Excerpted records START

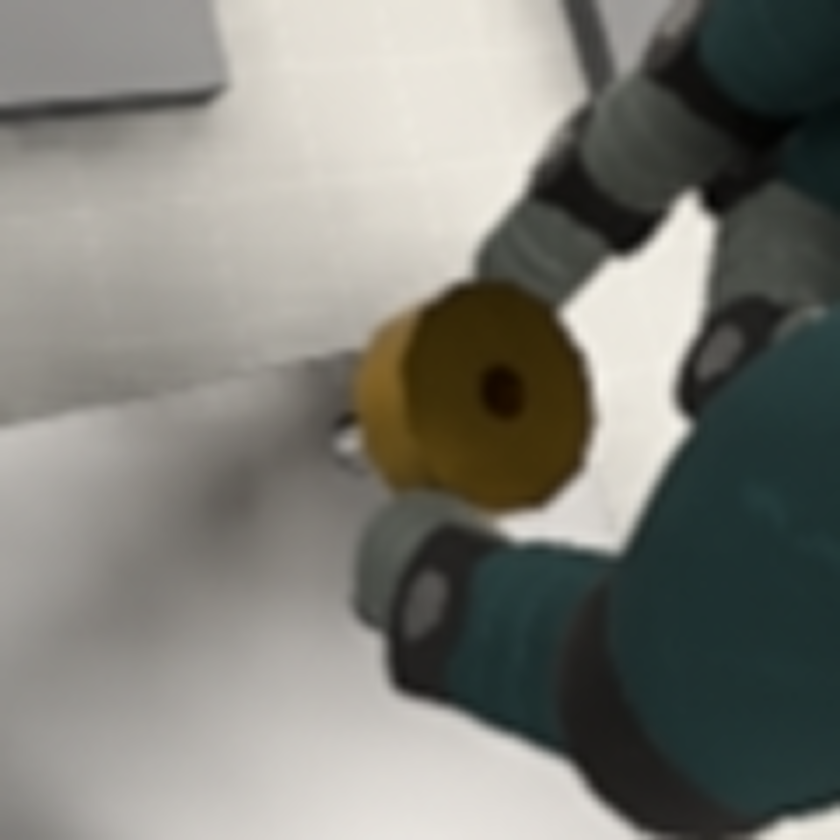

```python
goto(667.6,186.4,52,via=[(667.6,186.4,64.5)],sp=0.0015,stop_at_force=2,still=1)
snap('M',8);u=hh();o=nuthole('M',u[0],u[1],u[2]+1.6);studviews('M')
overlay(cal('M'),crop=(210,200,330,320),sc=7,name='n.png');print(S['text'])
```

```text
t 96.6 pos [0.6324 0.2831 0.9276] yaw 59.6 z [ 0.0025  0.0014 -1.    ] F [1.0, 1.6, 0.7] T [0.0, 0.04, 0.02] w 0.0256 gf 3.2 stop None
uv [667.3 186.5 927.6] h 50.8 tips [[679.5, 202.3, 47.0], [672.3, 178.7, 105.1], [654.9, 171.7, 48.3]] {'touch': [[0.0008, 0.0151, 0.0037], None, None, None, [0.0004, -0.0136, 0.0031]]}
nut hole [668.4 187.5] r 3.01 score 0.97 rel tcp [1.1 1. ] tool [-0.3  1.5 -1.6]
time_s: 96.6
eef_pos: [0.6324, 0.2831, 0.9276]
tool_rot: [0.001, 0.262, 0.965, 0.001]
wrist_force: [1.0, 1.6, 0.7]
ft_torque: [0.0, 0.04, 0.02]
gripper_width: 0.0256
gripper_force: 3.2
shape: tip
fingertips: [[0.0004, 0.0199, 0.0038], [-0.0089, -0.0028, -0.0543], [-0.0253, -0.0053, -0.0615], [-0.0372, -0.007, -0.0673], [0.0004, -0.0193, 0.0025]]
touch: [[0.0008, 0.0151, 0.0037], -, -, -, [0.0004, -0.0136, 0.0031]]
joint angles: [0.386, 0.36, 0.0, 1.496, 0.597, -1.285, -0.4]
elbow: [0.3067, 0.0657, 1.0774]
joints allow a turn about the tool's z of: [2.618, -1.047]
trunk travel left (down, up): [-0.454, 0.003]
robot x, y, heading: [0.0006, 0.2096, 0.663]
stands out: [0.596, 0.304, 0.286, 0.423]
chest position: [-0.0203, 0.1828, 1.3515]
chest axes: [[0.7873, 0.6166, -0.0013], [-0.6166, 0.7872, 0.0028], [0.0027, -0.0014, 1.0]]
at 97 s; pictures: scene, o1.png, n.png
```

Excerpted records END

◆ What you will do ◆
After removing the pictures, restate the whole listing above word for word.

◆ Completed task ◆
```python
goto(667.6,186.4,52,via=[(667.6,186.4,64.5)],sp=0.0015,stop_at_force=2,still=1)
snap('M',8);u=hh();o=nuthole('M',u[0],u[1],u[2]+1.6);studviews('M')
overlay(cal('M'),crop=(210,200,330,320),sc=7,name='n.png');print(S['text'])
```

```text
t 96.6 pos [0.6324 0.2831 0.9276] yaw 59.6 z [ 0.0025  0.0014 -1.    ] F [1.0, 1.6, 0.7] T [0.0, 0.04, 0.02] w 0.0256 gf 3.2 stop None
uv [667.3 186.5 927.6] h 50.8 tips [[679.5, 202.3, 47.0], [672.3, 178.7, 105.1], [654.9, 171.7, 48.3]] {'touch': [[0.0008, 0.0151, 0.0037], None, None, None, [0.0004, -0.0136, 0.0031]]}
nut hole [668.4 187.5] r 3.01 score 0.97 rel tcp [1.1 1. ] tool [-0.3  1.5 -1.6]
time_s: 96.6
eef_pos: [0.6324, 0.2831, 0.9276]
tool_rot: [0.001, 0.262, 0.965, 0.001]
wrist_force: [1.0, 1.6, 0.7]
ft_torque: [0.0, 0.04, 0.02]
gripper_width: 0.0256
gripper_force: 3.2
shape: tip
fingertips: [[0.0004, 0.0199, 0.0038], [-0.0089, -0.0028, -0.0543], [-0.0253, -0.0053, -0.0615], [-0.0372, -0.007, -0.0673], [0.0004, -0.0193, 0.0025]]
touch: [[0.0008, 0.0151, 0.0037], -, -, -, [0.0004, -0.0136, 0.0031]]
joint angles: [0.386, 0.36, 0.0, 1.496, 0.597, -1.285, -0.4]
elbow: [0.3067, 0.0657, 1.0774]
joints allow a turn about the tool's z of: [2.618, -1.047]
trunk travel left (down, up): [-0.454, 0.003]
robot x, y, heading: [0.0006, 0.2096, 0.663]
stands out: [0.596, 0.304, 0.286, 0.423]
chest position: [-0.0203, 0.1828, 1.3515]
chest axes: [[0.7873, 0.6166, -0.0013], [-0.6166, 0.7872, 0.0028], [0.0027, -0.0014, 1.0]]
at 97 s; pictures: scene, o1.png, n.png
```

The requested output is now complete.